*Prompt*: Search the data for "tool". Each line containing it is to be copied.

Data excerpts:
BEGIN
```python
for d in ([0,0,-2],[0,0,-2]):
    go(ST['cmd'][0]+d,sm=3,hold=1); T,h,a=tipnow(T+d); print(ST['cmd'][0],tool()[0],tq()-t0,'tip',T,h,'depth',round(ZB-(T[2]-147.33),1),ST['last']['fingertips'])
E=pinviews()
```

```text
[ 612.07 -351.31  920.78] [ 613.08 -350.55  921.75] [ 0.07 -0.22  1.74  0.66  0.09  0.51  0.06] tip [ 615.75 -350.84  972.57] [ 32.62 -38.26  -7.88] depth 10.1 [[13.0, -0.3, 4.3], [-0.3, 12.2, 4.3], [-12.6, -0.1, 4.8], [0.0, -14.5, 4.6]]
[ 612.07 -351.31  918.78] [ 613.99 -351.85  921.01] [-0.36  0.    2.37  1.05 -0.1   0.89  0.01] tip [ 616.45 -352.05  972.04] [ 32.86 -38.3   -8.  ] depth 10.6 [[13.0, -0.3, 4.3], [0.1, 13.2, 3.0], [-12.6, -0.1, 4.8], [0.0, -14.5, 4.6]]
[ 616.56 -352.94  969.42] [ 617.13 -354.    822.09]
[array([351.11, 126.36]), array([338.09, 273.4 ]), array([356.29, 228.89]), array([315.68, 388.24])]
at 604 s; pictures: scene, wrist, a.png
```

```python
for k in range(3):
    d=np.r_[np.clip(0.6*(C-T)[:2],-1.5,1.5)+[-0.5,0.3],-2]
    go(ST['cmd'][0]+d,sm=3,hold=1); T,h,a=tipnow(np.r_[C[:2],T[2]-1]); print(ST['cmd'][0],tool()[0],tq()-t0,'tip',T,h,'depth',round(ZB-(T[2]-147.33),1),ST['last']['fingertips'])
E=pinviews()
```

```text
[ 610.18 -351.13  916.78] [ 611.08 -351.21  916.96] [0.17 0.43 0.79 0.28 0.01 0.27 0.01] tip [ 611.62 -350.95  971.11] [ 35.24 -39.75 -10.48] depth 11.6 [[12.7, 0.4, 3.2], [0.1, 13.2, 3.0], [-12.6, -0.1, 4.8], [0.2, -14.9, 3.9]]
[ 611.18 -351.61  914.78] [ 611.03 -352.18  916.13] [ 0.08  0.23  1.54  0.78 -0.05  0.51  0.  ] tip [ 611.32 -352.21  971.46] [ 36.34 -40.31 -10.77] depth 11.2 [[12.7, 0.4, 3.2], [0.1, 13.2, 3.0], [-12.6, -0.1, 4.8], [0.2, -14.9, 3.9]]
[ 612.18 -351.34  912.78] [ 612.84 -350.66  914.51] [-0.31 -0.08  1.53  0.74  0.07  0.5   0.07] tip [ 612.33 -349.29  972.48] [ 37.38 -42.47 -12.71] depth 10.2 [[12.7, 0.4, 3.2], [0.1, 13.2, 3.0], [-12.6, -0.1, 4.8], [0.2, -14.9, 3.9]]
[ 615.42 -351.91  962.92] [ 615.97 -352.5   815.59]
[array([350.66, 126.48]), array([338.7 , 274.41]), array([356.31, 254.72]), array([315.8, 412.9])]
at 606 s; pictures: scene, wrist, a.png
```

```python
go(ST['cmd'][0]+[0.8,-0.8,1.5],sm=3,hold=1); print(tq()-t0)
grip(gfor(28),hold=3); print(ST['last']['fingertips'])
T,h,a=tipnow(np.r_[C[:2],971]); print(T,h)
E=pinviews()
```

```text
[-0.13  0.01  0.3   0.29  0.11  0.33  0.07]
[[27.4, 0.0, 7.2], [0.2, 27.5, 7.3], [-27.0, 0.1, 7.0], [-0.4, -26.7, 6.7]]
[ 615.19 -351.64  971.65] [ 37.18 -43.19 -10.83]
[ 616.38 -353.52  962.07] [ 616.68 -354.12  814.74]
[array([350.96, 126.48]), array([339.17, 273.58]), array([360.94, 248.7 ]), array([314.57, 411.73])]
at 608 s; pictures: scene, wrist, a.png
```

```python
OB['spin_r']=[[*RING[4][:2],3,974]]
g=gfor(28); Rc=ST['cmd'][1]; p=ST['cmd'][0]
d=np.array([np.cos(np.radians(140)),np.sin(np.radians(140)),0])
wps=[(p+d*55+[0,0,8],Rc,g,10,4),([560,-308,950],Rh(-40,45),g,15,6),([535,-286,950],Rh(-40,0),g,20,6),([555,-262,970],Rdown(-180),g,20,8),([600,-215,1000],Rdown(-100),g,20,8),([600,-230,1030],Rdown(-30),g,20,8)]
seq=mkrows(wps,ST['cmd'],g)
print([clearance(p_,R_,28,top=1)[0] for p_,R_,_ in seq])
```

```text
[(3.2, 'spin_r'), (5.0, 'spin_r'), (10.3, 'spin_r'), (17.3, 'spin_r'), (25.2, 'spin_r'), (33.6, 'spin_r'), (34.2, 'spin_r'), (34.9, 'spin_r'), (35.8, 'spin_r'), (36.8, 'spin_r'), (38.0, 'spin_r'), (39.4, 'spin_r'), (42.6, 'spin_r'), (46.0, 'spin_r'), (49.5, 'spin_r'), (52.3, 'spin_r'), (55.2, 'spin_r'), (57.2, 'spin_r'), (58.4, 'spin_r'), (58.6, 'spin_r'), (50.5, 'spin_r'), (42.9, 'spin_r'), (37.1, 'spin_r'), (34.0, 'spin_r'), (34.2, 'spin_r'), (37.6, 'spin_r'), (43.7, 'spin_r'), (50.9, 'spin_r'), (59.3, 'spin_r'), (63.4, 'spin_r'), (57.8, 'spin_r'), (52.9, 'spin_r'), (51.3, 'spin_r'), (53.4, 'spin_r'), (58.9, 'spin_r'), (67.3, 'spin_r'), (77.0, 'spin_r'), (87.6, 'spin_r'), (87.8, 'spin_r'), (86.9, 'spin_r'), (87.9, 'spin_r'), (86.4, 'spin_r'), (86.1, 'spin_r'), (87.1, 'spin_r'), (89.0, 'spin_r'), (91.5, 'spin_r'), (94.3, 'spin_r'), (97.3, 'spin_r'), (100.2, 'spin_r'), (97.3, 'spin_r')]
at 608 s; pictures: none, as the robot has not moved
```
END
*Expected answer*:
    go(ST['cmd'][0]+d,sm=3,hold=1); T,h,a=tipnow(T+d); print(ST['cmd'][0],tool()[0],tq()-t0,'tip',T,h,'depth',round(ZB-(T[2]-147.33),1),ST['last']['fingertips'])
    go(ST['cmd'][0]+d,sm=3,hold=1); T,h,a=tipnow(np.r_[C[:2],T[2]-1]); print(ST['cmd'][0],tool()[0],tq()-t0,'tip',T,h,'depth',round(ZB-(T[2]-147.33),1),ST['last']['fingertips'])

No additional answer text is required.